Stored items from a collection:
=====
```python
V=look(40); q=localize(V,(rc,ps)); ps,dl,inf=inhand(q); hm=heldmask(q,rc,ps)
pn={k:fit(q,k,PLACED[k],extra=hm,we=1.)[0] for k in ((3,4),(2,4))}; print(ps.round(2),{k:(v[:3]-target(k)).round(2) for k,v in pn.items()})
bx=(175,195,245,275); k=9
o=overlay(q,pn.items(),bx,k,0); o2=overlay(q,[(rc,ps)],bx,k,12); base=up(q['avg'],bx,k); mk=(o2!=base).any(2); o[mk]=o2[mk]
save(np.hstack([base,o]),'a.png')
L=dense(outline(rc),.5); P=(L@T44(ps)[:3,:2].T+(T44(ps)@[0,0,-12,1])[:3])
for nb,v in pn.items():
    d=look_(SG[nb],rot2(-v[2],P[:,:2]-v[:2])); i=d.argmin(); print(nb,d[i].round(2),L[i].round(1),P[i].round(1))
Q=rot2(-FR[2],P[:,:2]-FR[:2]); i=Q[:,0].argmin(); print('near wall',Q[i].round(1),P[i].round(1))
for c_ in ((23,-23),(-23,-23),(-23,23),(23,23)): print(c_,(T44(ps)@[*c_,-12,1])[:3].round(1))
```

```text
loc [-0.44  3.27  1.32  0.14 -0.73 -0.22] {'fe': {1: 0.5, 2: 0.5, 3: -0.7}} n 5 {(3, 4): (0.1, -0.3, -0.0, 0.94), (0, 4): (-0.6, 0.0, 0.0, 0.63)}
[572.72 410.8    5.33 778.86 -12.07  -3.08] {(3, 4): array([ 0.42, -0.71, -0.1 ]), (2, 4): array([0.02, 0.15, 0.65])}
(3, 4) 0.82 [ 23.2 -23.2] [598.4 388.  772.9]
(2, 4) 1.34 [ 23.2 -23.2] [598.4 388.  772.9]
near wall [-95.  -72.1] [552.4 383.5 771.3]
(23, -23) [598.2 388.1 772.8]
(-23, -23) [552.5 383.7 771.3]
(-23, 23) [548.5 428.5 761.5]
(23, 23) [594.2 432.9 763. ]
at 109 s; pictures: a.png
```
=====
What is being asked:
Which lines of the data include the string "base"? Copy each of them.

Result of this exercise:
o=overlay(q,pn.items(),bx,k,0); o2=overlay(q,[(rc,ps)],bx,k,12); base=up(q['avg'],bx,k); mk=(o2!=base).any(2); o[mk]=o2[mk]
save(np.hstack([base,o]),'a.png')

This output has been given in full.